Writing isn’t brain surgery, but it’s rare when someone adept at the latter is also so accomplished at the former. Searching for meaning and purpose in his life, Kalanithi pursued a doctorate in literature and had felt certain that he wouldn’t enter the field of medicine, in which his father and other members of his family excelled. “But I couldn’t let go of the question,” he writes, after realizing that his goals “didn’t quite fit in an English department.” “Where did biology, morality, literature and philosophy intersect?” So he decided to set aside his doctoral dissertation and belatedly prepare for medical school, which “would allow me a chance to find answers that are not in books, to find a different sort of sublime, to forge relationships with the suffering, and to keep following the question of what makes human life meaningful, even in the face of death and decay.” The author’s empathy undoubtedly made him an exceptional doctor, and the precision of his prose—as well as the moral purpose underscoring it—suggests that he could have written a good book on any subject he chose.
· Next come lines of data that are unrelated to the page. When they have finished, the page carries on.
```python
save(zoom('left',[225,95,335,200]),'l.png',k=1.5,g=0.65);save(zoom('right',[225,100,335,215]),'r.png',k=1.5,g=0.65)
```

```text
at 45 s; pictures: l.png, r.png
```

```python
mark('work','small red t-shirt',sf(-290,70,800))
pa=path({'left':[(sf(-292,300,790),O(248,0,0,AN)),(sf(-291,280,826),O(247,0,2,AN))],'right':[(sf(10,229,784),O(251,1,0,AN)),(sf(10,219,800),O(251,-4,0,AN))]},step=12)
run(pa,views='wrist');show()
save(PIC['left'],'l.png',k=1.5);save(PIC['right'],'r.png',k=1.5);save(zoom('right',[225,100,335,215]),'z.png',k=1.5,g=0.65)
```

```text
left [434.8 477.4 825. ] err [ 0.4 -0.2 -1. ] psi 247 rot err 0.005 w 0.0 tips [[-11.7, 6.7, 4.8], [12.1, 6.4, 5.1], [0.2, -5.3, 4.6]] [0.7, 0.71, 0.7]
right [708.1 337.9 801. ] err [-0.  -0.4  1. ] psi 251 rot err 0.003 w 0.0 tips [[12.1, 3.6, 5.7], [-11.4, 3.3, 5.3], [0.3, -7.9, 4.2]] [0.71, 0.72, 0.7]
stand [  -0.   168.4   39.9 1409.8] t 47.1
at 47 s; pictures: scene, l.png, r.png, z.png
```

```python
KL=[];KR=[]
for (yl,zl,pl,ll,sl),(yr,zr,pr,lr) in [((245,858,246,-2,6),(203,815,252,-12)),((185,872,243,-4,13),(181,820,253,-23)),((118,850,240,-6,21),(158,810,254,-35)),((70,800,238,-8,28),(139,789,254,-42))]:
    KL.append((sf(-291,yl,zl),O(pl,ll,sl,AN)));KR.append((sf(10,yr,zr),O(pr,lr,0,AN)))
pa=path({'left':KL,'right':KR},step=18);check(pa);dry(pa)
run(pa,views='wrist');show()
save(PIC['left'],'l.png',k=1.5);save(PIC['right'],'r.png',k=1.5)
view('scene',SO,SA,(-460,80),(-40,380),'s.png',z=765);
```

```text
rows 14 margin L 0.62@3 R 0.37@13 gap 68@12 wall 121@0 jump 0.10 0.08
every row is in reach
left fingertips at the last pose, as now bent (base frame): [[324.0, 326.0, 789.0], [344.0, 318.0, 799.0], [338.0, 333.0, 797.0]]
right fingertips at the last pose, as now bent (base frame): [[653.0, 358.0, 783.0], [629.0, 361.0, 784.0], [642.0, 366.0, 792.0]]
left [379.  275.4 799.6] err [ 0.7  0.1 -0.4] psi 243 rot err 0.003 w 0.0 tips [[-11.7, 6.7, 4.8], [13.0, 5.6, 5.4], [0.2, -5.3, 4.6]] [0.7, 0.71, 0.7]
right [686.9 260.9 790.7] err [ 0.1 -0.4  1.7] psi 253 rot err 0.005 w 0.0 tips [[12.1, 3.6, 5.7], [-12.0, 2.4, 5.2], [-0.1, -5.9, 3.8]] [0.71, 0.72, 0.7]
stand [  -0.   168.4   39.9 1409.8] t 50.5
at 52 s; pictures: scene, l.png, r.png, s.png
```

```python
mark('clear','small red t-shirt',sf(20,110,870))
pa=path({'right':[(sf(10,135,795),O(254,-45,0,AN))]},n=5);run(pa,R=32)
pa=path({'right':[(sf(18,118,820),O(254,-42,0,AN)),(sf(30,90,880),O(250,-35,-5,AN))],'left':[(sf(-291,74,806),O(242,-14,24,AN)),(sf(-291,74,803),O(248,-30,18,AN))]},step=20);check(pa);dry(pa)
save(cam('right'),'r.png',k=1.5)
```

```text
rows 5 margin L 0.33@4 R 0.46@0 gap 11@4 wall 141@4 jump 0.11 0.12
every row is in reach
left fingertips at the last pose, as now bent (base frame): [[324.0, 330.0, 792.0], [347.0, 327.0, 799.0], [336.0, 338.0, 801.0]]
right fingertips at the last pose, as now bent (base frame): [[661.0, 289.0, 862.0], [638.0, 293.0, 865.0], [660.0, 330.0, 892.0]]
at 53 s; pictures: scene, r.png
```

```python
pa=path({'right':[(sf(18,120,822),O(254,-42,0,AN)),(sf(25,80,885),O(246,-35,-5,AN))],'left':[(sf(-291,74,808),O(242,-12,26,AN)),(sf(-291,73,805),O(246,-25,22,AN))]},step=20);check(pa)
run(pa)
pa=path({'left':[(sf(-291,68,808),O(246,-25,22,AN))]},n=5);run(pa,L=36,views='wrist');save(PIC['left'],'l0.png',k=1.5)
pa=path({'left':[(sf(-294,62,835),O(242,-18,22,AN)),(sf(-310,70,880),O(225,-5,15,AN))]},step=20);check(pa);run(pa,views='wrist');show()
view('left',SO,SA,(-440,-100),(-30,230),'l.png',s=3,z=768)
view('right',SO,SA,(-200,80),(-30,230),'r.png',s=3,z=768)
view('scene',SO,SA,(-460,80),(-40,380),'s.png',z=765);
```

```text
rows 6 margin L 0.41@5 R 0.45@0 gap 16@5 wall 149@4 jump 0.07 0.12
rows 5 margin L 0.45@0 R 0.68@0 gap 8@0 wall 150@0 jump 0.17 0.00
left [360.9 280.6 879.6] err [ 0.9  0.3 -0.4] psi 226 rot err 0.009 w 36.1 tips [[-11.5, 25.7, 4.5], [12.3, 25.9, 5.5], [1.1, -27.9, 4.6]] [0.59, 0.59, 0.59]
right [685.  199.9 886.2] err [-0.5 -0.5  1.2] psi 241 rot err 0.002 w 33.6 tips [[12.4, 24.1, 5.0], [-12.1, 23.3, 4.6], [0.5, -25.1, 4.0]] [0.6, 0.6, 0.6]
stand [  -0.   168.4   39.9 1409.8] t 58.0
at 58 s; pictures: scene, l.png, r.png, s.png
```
Part of what makes this book so essential is the fact that it was written under a death sentence following the diagnosis that upended his life, just as he was preparing to end his residency and attract offers at the top of his profession. Kalanithi learned he might have 10 years to live or perhaps five. Should he return to neurosurgery (he could and did), or should he write (he also did)? Should he and his wife have a baby? They did, eight months before he died, which was less than two years after the original diagnosis. “The fact of death is unsettling,” he understates. “Yet there is no other way to live.”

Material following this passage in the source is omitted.